Der Dirigent Pierre Monteux – ein weltberühmter Mann, der immerhin 1911 in Paris die Uraufführung von Strawinskys Petrouchka-Ballett geleitet hat und 1913 die Riesen-Skandal-Premiere des Sacre du Printemps – war als uralter Herr so klein und energiesparsam geworden, dass er in seinen Konzerten während der Pausen den Weg vom Podium in die Künstlergarderobe vermied und sich lieber in die Mulde seines Kontrabasses legte, um ein wenig zu schlafen. Als man jedoch den 85-jährigen, vergnügt aktiven, trefflichen Künstler noch einmal an ein Haus binden wollte, verlangte Monteux einen Zehnjahresvertrag. »Zehn Jahre?«, wurde er ungläubig gefragt. Auf zwanzig wolle er sich doch nicht binden, soll er ungerührt geantwortet haben. Der 90-jährige Rubinstein wiederum versprach seinen polnischen Landsleuten fest, seinen 100. Geburtstag werde er natürlich bei ihnen in Warschau feiern. Nur starb er leider schon mit 95.
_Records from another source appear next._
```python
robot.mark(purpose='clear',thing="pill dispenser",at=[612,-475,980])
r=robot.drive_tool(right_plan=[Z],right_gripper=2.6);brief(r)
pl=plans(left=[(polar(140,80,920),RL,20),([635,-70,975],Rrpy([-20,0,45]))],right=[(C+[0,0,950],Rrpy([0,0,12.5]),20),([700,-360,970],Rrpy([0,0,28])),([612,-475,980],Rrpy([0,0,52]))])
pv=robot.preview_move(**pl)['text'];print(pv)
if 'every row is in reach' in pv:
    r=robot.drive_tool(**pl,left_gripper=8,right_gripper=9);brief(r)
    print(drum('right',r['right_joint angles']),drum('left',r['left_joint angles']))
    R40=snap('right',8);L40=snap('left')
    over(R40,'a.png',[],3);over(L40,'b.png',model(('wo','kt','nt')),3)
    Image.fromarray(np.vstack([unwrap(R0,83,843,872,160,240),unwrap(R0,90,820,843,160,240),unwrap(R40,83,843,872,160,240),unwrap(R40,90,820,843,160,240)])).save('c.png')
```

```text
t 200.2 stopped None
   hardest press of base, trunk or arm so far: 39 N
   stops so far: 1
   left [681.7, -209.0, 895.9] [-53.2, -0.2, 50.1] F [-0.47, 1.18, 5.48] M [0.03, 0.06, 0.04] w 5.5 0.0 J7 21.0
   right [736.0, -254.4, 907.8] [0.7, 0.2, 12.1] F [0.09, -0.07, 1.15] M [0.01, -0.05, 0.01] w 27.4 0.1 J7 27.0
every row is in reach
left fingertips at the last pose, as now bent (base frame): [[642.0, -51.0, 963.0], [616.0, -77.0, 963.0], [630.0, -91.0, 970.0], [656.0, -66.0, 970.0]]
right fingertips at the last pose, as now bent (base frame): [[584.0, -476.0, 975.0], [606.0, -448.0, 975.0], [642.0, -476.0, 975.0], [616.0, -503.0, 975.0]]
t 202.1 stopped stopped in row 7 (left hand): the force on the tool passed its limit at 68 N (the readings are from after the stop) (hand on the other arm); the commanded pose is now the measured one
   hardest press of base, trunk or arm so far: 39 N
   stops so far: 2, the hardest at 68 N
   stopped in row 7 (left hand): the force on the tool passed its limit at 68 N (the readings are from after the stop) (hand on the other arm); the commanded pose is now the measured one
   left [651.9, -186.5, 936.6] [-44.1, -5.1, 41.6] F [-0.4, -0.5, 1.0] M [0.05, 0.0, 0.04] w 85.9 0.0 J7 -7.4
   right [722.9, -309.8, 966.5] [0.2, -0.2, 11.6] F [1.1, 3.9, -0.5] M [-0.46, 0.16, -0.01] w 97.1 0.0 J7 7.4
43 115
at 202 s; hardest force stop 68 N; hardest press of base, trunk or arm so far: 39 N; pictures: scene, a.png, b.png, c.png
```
Ja, das Alter macht, einerseits, irgendwie maßlos. Der Beruf, den man lebenslang ausgeübt, die Arbeit, der man sich mehr oder weniger passioniert, mehr oder weniger stöhnend, mehr oder weniger erfolgreich hingegeben hat, erweist sich als Zuflucht, solange Kopf und Hände einigermaßen funktionieren. Denn während man tut, was man jahrzehntelang getan hat, empfindet man Zeitlosigkeit. Man ist »drin«. Wer in jungen Jahren – unternehmungslustig, ehrgeizig, neugierig – zugleich kokett und asozial jammerte: »Ich kann nicht richtig leben, nur arbeiten«, empfindet diese déformation professionelle im Alter wie eine Rettung. Das hat wenig zu tun mit sogenannter Erfahrungs-Fülle, gar mit Abgeklärt-Sein. Leider irrte Goethe nicht mit seiner Drohung: »Wenn man alt ist, muss man mehr tun, als da man jung war.« Mehr heißt, so scheint mir, hauptsächlich, dass es immer mühsamer wird, anzufangen. Das geht mit dem Aufstehen los, zumal wenn der vorausgegangene Abend auch nur mäßig alkoholbeschwingt verlief. Dann wird man brutal auf den Doppelsinn des Wortes »Morgen-Grauen« gestoßen. Einem jungen Intellektuellen, der erfüllt ist von Engagement und unaustilgbarem Äußerungstrieb, machen überraschende Anforderungen, plötzliche, unvorhersehbare Aufgaben sportiven Spaß. Später sichert man sich lieber ab, vertraut dem allerletzten Augenblick nicht mehr. Es fehlt das dreiste Wagen.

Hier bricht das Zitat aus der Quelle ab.